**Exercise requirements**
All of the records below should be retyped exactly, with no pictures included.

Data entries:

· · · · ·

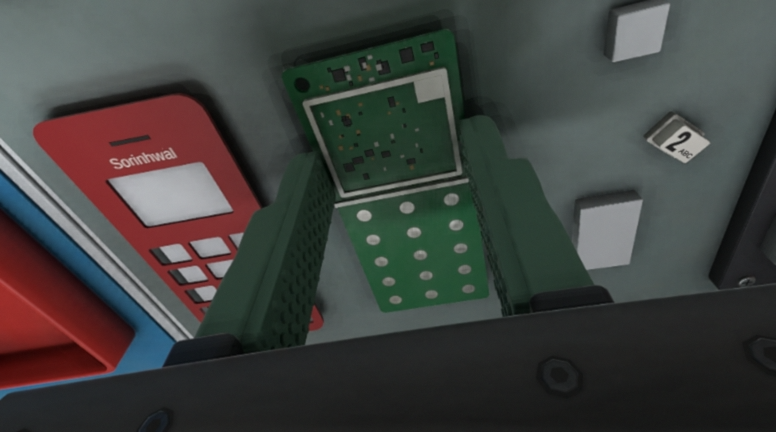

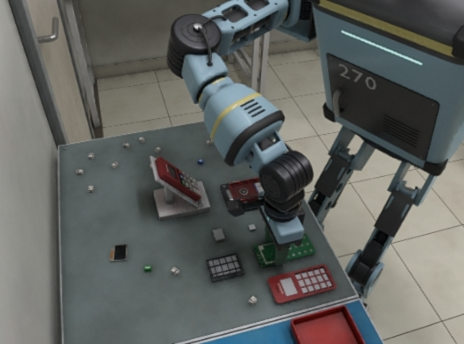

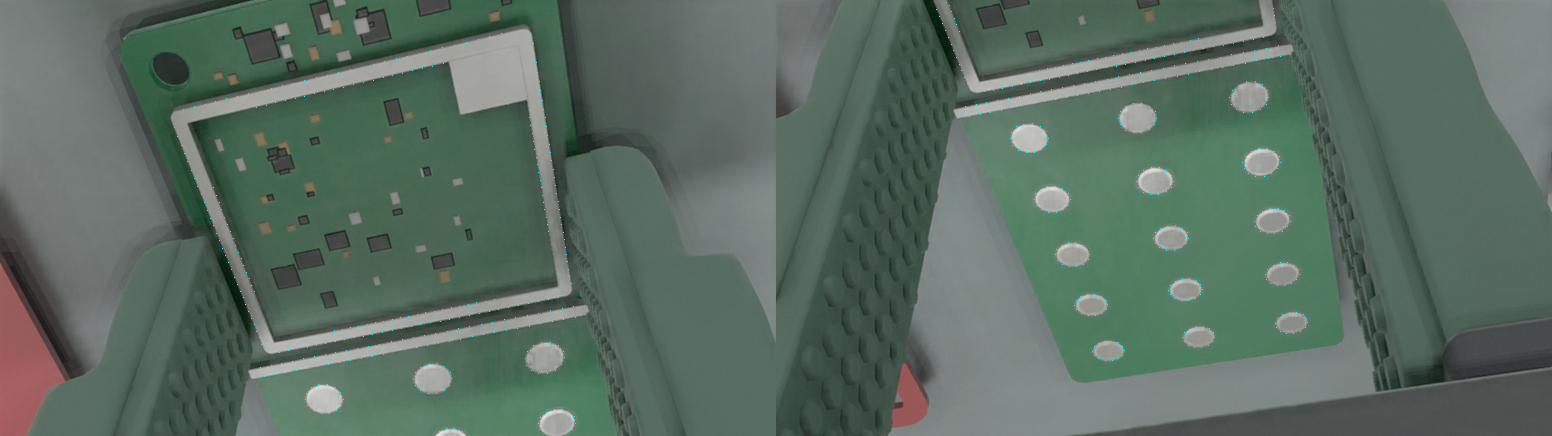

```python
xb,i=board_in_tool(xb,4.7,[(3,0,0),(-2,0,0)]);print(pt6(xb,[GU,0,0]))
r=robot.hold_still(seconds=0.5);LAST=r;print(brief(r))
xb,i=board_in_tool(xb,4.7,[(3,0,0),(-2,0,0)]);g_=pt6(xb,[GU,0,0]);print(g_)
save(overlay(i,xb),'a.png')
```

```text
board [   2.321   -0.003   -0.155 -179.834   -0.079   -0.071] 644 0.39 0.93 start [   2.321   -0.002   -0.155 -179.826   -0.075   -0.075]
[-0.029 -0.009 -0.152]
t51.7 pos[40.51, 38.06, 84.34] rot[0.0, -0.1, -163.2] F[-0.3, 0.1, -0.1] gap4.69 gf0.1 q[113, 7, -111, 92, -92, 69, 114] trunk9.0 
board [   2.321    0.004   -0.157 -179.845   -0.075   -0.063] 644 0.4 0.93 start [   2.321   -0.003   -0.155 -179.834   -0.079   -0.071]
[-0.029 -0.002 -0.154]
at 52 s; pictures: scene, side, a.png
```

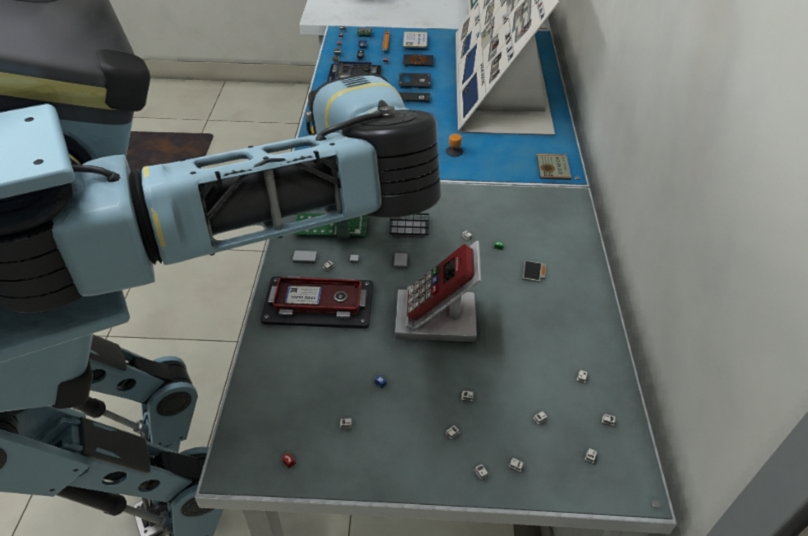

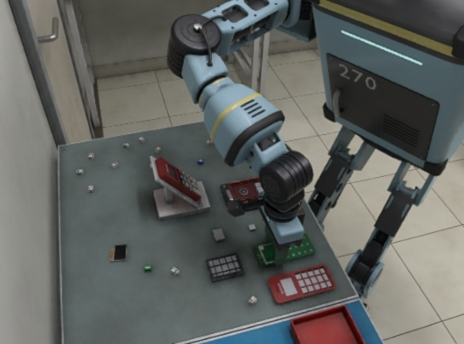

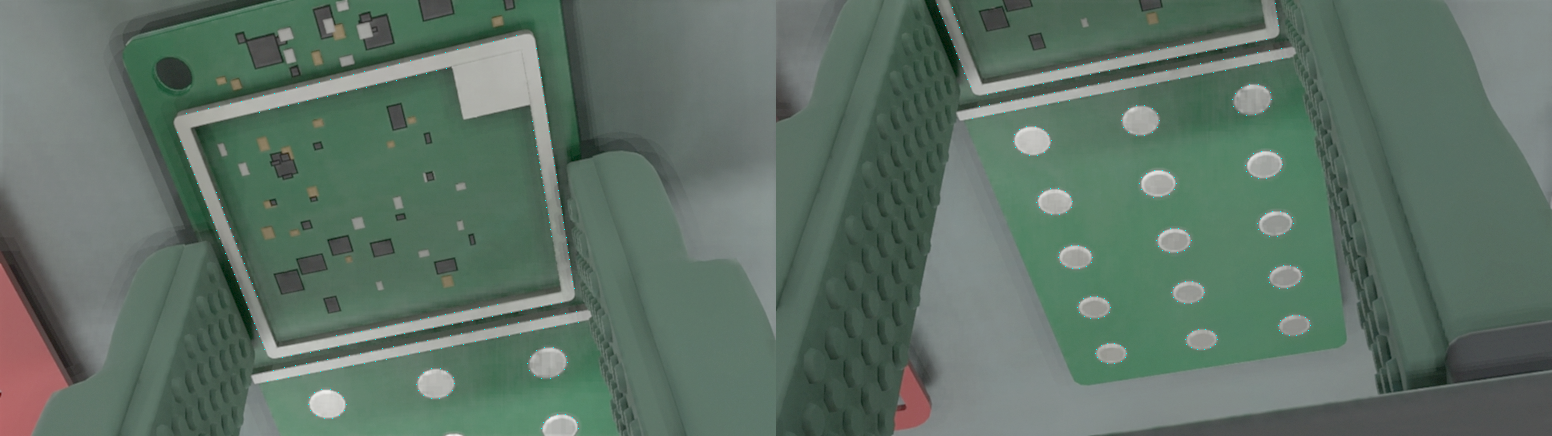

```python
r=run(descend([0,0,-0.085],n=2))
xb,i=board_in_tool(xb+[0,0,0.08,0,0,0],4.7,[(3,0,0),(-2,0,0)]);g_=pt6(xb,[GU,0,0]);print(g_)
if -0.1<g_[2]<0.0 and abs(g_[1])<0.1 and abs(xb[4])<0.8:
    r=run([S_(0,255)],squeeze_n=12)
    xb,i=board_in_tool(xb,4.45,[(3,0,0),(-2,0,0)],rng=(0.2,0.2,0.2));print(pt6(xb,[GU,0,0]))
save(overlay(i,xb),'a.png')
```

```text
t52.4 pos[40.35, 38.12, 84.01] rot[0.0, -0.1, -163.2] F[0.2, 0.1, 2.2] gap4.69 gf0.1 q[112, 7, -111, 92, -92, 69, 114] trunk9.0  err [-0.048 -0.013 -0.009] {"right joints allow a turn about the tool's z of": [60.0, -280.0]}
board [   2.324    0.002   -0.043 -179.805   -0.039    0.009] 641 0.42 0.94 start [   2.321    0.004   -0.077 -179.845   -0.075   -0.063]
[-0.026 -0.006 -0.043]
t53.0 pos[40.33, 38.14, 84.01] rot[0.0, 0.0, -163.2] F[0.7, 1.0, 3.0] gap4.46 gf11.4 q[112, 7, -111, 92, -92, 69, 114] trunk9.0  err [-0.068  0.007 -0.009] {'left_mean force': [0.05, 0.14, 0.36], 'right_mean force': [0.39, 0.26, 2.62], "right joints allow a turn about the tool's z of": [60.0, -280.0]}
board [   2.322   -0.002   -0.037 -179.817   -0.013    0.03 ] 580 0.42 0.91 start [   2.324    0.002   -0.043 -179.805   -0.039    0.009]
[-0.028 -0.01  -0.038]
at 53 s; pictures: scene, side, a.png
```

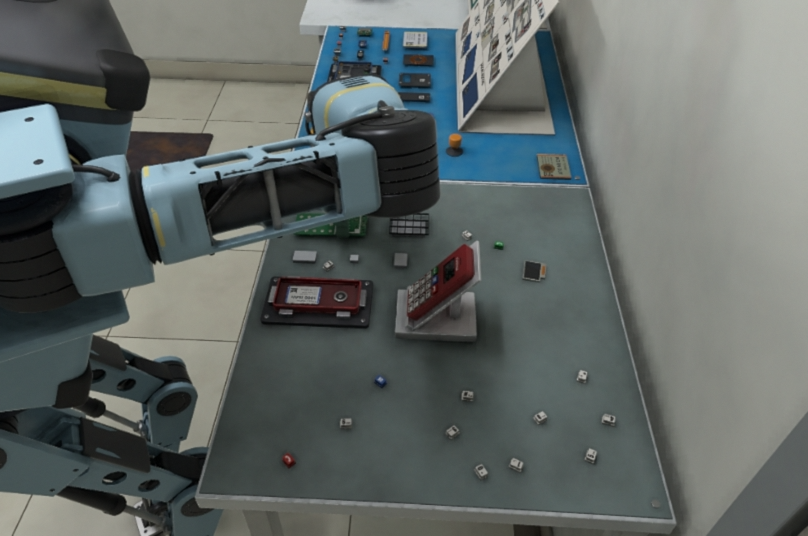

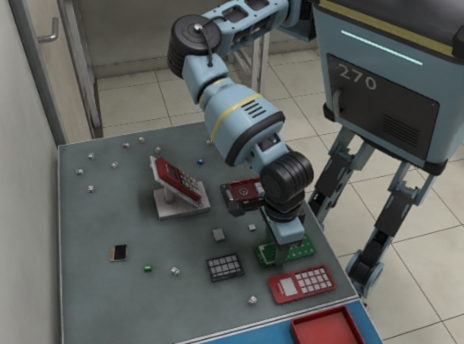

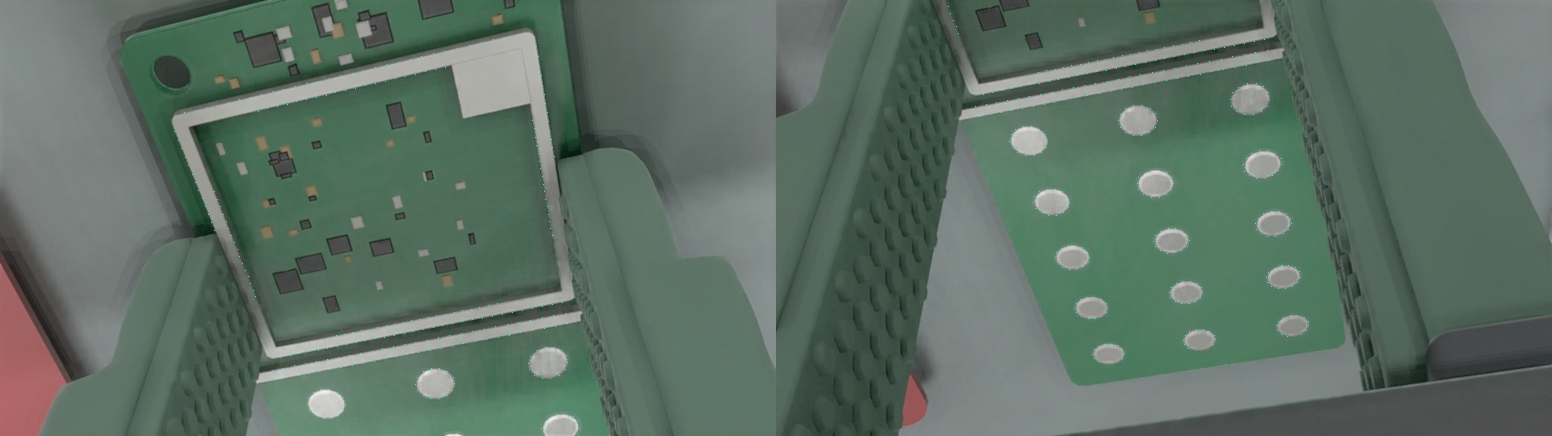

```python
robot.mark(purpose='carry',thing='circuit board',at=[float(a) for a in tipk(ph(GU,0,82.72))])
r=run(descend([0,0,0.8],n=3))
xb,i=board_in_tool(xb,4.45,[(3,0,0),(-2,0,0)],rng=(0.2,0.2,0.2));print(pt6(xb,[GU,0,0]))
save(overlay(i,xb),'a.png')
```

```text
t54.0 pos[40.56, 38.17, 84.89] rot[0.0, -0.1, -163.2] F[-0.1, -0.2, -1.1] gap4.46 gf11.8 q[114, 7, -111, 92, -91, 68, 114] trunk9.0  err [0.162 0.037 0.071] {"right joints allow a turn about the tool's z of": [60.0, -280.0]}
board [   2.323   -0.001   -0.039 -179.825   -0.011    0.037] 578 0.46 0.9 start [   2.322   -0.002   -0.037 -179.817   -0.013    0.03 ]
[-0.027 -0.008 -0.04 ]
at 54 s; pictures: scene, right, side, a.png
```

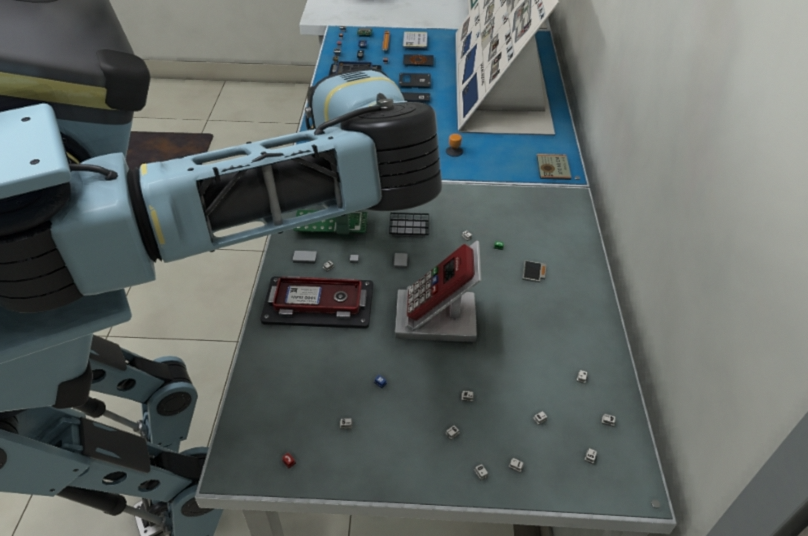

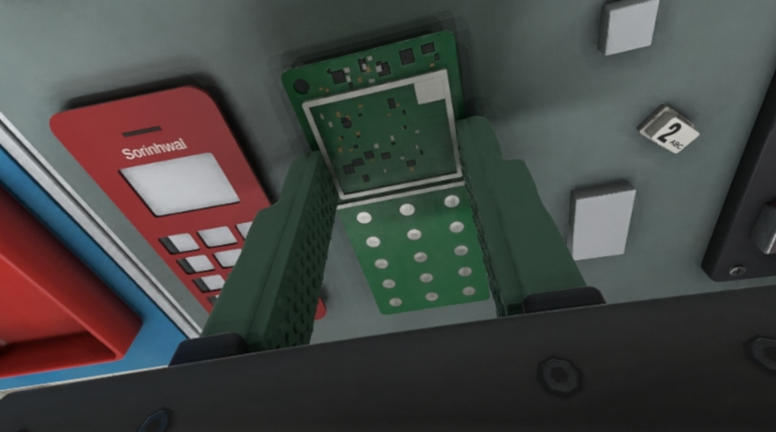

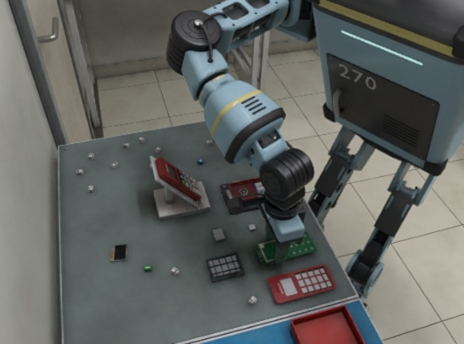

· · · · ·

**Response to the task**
```python
xb,i=board_in_tool(xb,4.7,[(3,0,0),(-2,0,0)]);print(pt6(xb,[GU,0,0]))
r=robot.hold_still(seconds=0.5);LAST=r;print(brief(r))
xb,i=board_in_tool(xb,4.7,[(3,0,0),(-2,0,0)]);g_=pt6(xb,[GU,0,0]);print(g_)
save(overlay(i,xb),'a.png')
```

```text
board [   2.321   -0.003   -0.155 -179.834   -0.079   -0.071] 644 0.39 0.93 start [   2.321   -0.002   -0.155 -179.826   -0.075   -0.075]
[-0.029 -0.009 -0.152]
t51.7 pos[40.51, 38.06, 84.34] rot[0.0, -0.1, -163.2] F[-0.3, 0.1, -0.1] gap4.69 gf0.1 q[113, 7, -111, 92, -92, 69, 114] trunk9.0 
board [   2.321    0.004   -0.157 -179.845   -0.075   -0.063] 644 0.4 0.93 start [   2.321   -0.003   -0.155 -179.834   -0.079   -0.071]
[-0.029 -0.002 -0.154]
at 52 s; pictures: scene, side, a.png
```




```python
r=run(descend([0,0,-0.085],n=2))
xb,i=board_in_tool(xb+[0,0,0.08,0,0,0],4.7,[(3,0,0),(-2,0,0)]);g_=pt6(xb,[GU,0,0]);print(g_)
if -0.1<g_[2]<0.0 and abs(g_[1])<0.1 and abs(xb[4])<0.8:
    r=run([S_(0,255)],squeeze_n=12)
    xb,i=board_in_tool(xb,4.45,[(3,0,0),(-2,0,0)],rng=(0.2,0.2,0.2));print(pt6(xb,[GU,0,0]))
save(overlay(i,xb),'a.png')
```

```text
t52.4 pos[40.35, 38.12, 84.01] rot[0.0, -0.1, -163.2] F[0.2, 0.1, 2.2] gap4.69 gf0.1 q[112, 7, -111, 92, -92, 69, 114] trunk9.0  err [-0.048 -0.013 -0.009] {"right joints allow a turn about the tool's z of": [60.0, -280.0]}
board [   2.324    0.002   -0.043 -179.805   -0.039    0.009] 641 0.42 0.94 start [   2.321    0.004   -0.077 -179.845   -0.075   -0.063]
[-0.026 -0.006 -0.043]
t53.0 pos[40.33, 38.14, 84.01] rot[0.0, 0.0, -163.2] F[0.7, 1.0, 3.0] gap4.46 gf11.4 q[112, 7, -111, 92, -92, 69, 114] trunk9.0  err [-0.068  0.007 -0.009] {'left_mean force': [0.05, 0.14, 0.36], 'right_mean force': [0.39, 0.26, 2.62], "right joints allow a turn about the tool's z of": [60.0, -280.0]}
board [   2.322   -0.002   -0.037 -179.817   -0.013    0.03 ] 580 0.42 0.91 start [   2.324    0.002   -0.043 -179.805   -0.039    0.009]
[-0.028 -0.01  -0.038]
at 53 s; pictures: scene, side, a.png
```




```python
robot.mark(purpose='carry',thing='circuit board',at=[float(a) for a in tipk(ph(GU,0,82.72))])
r=run(descend([0,0,0.8],n=3))
xb,i=board_in_tool(xb,4.45,[(3,0,0),(-2,0,0)],rng=(0.2,0.2,0.2));print(pt6(xb,[GU,0,0]))
save(overlay(i,xb),'a.png')
```

```text
t54.0 pos[40.56, 38.17, 84.89] rot[0.0, -0.1, -163.2] F[-0.1, -0.2, -1.1] gap4.46 gf11.8 q[114, 7, -111, 92, -91, 68, 114] trunk9.0  err [0.162 0.037 0.071] {"right joints allow a turn about the tool's z of": [60.0, -280.0]}
board [   2.323   -0.001   -0.039 -179.825   -0.011    0.037] 578 0.46 0.9 start [   2.322   -0.002   -0.037 -179.817   -0.013    0.03 ]
[-0.027 -0.008 -0.04 ]
at 54 s; pictures: scene, right, side, a.png
```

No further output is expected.